C’est une partie de l’histoire qui semble avoir sombré dans l’oubli…
La contribution du CAM et des musulmans a été déterminante pour que le pays puisse accéder à l’Indépendance. Nous ne pouvons le nier. Mais durant les réunions qui ont suivi après les élections, ils étaient tous unanimes à reconnaître que sans le CAM, Maurice n’aurait peut-être pas eu son Indépendance.

« Les musulmans ont contribué à l’industrialisation du pays »

Quelle a été votre contribution au sein du parti ?
J’étais encore très jeune à l’époque et j’habitais à la rue Wellington, à Port-Louis. Je me souviens que durant la période électorale, je prenais la voiture de mon père et j’allais rencontrer les gens dans les régions de la capitale. J’étais accompagné de quelques agents et nous expliquions aux gens l’importance de l’Indépendance du pays. Aussi, après la salaat-ul-maghrib, Sir Abdul Razack Mohamed, en compagnie d’autres membres du parti, allaient dans les mosquées pour rencontrer les musulmans. Je rencontrais Sir Abdul dans son bureau régulièrement pour discuter des articles de presse qu’on publiait dans le journal STAR, alors dirigé par Swaley Mohabeer. J’assurais la liaison entre le journal et le parti.

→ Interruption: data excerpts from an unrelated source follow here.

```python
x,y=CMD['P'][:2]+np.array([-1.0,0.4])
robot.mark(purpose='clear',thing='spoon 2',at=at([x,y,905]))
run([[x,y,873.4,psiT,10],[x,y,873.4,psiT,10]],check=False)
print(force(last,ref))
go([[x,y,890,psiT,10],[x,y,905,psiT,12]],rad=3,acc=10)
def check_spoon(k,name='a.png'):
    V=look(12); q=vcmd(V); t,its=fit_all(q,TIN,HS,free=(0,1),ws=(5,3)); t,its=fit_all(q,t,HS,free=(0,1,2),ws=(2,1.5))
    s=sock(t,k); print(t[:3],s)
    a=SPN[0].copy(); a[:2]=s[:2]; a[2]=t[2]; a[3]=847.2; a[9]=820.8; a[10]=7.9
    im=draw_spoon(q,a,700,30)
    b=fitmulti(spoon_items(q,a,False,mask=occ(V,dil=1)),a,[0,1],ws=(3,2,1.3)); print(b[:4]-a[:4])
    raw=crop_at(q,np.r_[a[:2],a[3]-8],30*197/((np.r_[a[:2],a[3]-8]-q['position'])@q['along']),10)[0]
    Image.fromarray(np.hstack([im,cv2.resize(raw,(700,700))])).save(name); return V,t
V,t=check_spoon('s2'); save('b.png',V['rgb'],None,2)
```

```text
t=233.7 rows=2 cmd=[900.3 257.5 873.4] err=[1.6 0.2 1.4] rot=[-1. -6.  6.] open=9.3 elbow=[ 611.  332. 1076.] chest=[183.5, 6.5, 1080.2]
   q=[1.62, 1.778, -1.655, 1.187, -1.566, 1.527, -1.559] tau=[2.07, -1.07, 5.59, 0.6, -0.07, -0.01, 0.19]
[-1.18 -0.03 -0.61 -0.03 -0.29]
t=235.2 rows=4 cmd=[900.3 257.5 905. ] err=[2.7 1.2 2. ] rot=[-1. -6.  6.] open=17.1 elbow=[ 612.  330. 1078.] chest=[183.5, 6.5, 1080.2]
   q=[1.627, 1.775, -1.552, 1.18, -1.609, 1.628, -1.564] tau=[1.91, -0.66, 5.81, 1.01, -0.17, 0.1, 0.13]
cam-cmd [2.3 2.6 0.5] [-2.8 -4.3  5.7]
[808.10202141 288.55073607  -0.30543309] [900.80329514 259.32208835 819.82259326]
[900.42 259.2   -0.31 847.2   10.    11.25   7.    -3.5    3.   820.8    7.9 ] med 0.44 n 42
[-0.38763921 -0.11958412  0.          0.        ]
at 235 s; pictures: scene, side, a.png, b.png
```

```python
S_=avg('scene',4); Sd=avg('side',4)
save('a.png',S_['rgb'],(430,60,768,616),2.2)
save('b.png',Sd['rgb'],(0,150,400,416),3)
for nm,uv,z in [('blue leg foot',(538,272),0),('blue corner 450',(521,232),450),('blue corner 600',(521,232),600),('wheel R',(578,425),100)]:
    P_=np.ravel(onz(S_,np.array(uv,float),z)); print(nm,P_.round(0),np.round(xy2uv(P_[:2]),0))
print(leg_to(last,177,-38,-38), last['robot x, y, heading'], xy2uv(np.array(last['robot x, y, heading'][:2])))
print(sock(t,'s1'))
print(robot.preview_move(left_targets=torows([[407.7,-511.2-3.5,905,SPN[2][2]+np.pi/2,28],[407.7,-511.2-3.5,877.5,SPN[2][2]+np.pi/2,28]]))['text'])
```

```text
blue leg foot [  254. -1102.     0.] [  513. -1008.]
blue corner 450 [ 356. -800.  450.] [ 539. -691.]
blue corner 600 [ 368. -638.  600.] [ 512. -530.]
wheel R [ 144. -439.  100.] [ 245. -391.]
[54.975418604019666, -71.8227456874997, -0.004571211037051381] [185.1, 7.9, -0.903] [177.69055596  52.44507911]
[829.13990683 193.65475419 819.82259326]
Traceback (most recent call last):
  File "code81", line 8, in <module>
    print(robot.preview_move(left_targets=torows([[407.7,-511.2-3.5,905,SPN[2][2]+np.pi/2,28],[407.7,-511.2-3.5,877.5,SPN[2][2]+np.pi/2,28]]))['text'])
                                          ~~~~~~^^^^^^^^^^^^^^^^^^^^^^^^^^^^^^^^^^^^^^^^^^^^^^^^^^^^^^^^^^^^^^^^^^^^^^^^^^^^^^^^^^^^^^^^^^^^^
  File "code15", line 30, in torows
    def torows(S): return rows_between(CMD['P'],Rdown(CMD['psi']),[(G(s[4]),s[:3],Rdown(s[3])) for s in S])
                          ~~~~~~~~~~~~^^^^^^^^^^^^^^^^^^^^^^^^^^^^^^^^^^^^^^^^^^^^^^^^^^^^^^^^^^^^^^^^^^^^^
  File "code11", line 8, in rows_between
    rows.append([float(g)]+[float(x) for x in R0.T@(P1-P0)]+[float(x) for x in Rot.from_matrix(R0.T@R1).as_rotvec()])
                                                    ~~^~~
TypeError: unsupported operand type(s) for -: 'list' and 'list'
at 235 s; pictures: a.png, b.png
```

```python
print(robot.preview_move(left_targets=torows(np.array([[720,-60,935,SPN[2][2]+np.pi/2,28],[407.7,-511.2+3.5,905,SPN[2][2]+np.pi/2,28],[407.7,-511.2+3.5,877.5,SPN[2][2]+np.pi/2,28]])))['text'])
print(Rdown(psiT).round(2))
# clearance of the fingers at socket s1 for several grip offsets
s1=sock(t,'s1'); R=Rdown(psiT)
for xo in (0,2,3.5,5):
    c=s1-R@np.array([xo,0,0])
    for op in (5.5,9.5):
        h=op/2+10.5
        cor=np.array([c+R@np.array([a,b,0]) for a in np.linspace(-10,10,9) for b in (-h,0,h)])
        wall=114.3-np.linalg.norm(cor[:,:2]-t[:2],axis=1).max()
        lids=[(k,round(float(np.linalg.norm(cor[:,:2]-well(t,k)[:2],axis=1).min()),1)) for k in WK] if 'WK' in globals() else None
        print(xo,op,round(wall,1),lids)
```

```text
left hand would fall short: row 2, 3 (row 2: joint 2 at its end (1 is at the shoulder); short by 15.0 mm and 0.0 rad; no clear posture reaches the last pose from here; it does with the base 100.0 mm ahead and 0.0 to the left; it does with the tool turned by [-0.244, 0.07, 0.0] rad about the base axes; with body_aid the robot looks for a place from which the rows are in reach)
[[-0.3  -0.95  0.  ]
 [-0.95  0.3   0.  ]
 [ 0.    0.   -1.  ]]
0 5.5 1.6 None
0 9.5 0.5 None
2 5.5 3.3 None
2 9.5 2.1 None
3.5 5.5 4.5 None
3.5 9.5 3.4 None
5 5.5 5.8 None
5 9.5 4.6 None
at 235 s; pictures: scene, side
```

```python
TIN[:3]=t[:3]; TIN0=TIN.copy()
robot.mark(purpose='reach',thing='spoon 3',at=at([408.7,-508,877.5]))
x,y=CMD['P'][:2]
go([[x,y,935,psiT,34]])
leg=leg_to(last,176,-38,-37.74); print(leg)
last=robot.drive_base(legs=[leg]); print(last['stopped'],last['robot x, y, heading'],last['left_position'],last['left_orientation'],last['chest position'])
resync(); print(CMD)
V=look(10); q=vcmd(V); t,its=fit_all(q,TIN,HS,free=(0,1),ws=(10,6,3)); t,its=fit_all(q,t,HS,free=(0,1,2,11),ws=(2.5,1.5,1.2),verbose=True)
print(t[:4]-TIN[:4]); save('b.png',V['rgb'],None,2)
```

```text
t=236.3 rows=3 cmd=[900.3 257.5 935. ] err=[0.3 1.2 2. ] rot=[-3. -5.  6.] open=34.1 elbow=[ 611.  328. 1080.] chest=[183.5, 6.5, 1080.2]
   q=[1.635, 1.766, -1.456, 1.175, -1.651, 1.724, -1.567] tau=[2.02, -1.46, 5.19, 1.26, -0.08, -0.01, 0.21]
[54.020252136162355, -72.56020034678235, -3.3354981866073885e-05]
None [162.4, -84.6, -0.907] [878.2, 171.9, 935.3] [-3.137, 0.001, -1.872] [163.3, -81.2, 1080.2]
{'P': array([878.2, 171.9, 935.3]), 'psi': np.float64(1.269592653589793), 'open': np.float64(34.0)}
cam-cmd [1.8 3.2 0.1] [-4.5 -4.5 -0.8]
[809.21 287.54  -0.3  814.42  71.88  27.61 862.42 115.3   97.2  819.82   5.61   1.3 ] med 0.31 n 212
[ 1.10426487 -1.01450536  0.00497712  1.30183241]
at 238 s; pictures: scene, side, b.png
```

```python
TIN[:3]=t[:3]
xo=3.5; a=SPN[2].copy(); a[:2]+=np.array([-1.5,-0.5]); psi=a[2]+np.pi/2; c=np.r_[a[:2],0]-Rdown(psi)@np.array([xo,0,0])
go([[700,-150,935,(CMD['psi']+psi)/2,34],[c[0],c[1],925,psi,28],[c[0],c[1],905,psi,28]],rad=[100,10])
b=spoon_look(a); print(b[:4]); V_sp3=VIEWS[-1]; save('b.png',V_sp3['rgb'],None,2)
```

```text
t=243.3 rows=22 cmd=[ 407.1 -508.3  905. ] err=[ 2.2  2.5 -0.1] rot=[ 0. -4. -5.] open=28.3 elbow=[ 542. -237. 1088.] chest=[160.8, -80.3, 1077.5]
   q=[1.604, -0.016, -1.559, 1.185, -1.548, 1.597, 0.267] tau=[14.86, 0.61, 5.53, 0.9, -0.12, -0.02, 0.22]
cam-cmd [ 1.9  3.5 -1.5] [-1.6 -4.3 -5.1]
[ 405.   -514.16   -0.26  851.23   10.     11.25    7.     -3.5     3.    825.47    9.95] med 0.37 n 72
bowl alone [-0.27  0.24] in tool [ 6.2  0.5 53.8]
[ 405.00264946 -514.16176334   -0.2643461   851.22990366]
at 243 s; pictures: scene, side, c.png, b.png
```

Après l’Indépendance, comment le mode de vie des musulmans a évolué ?
Les musulmans ont su apporter leur contribution au pays dans plusieurs domaines que ce soit dans le commerce, dans l’économie ou autres. Des commerces gérés par des musulmans ont commencé à voir le jour un peu partout dans l’île et principalement à Port-Louis. Nous avons aussi vu la contribution des musulmans dans l’industrialisation du pays comme l’émergence du Groupe Currimjee, entre autres. Sur le plan professionnel, la communauté a produit plusieurs grands professionnels dans différents domaines. En ce qui concerne la pratique de la religion, le pays compte à ce jour plus de 200 mosquées. Pour vous dire que les musulmans mènent, aujourd’hui, une vie décente.